DUPUIS, Jacques
Queriniana, Brescia 1997, 658 pp.
1. Si tratta di un libro che affronta decisamente una questione di grande importanza e di notevole difficoltà: la pluralità di religioni nel mondo alla luce della volontà salvifica universale di Dio e dell'unicità e universalità di Cristo. L'Autore tratta molti aspetti connessi con la questione centrale ed adopera una bibliografia molto ampia.
2. Purtroppo, il tentativo di P. Dupuis non è riuscito: il volume nel suo insieme (cioè nella sua tesi centrale e nelle sue principali conseguenze) è contrario alla fede cattolica.
Concretamente, sono contrarie alla fede cattolica:
a) innanzitutto la tesi centrale del libro, vale a dire, la cosiddetta pluralità de iure delle religioni, così com'è intesa nel libro; cioè nel senso che le religioni non cristiane sono positivamente volute da Dio come vie e mezzi per la salvezza oggettivamente indipendenti da Cristo (cfr. passim, specialmente pp. 282, 318 ss., 521);
b) la distinzione, dopo l'Incarnazione, tra Cristo e il Logos (cfr. pp. 403-404, 442-443). Certamente il Logos (che è la stessa Persona di Cristo=Logos incarnato) può agire attraverso la sola sua natura divina, vale a dire, senza operare attraverso la sua natura umana; ma se la tesi suddetta vuole dire —come sembra voler dire nel volume in esame— che tale operazione non è di Cristo, allora è contraria alla fede nell'Incarnazione;
c) dopo Cristo, ci sono state altre pubbliche rivelazioni divine per mezzo dei sapienti e profeti di religioni non cristiane, ad esempio Maometto (cfr. p. 338);
d) tra la rivelazione giudeo-cristiana e quella avvenuta in altre religioni c'è complementarietà reciproca, in quanto anche la rivelazione cristiana è incompleta ed imperfetta (cfr. p. 340-341, 367, 439);
e) oltre i testi biblici, esistono libri ispirati da Dio nelle religioni non cristiane, ad esempio, il Corano (cfr. pp. 331-333).
Ci sono inoltre nel volume, altre tesi contrarie a verità appartenenti certamente alla dottrina cattolica; ad esempio:
a) la distinzione tra Regno di Dio e Regno di Cristo, specialmente nella consumazione escatologica, così com'è intesa nel libro (cfr. pp. 465, 479, 523);
b) una più profonda conversione di ciascuno (nel dialogo interreligioso) alla propria religione è una più profonda conversione di ciascuno a Dio (cfr. pp. 513-514).

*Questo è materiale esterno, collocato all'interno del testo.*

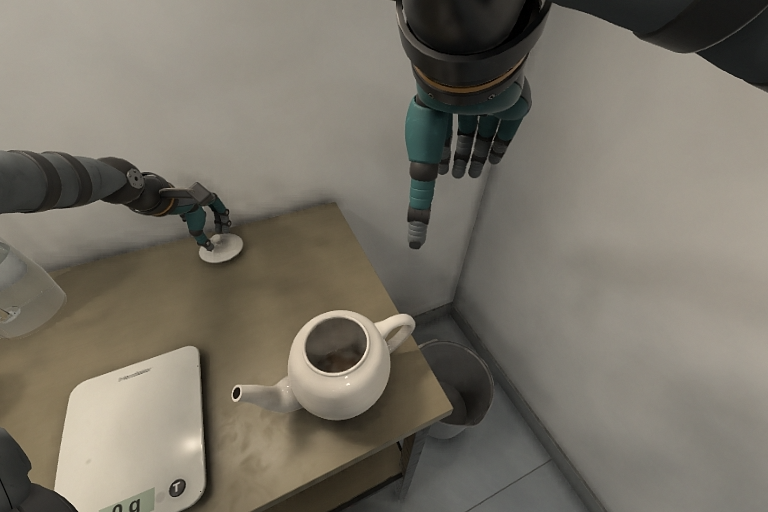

Sebbene c'è una certa ambiguità nella tesi in sé stessa, nel contesto generale del libro diventa un'affermazione di indifferentismo religioso.
Altre tesi dovrebbero essere considerate almeno pericolose, in quanto gravemente ambigue:
a) ci sono riti nelle religioni non cristiane ai quali dobbiamo attribuire una certa mediazione della grazia (cfr. pp. 428-430). Tuttavia, se questa "mediazione della grazia" viene intesa in senso propriamente sacramentale, allora la tesi diventerebbe non solo pericolosa ma contraria alla fede;
b) il buddismo e l'induismo hanno elementi di dottrina simili ad alcuni misteri cristiani (cfr. pp. 394, 406). Certamente, possono trovarsi alcune somiglianze (piuttosto leggere e superficiali); ma se con la suddetta tesi si vuole dire che al di fuori della Rivelazione cristiana si è verificata una vera e propria conoscenza di misteri soprannaturali conoscibili soltanto dalla divina Rivelazione, allora la tesi sarebbe contraria alla fede.
3. Va infine segnalato che P. Dupuis —contro la sua affermazione di principio (cfr., ad esempio, p. 25)— non interpreta la realtà sperimentata (la pluralità delle religioni) alla luce del messaggio rivelato, bensì al contrario reinterpreta la dottrina di fede alla luce della realtà sperimentata. Questo non è soltanto sbagliato dal punto di vista metodologico, ma anche dottrinalmente inaccettabile.
In realtà, il problema metodologico è ancora più di fondo: si tratta dell'assunzione del metodo ermeneutico, che impedisce l'accettazione di verità oggettive indipendenti dal soggetto.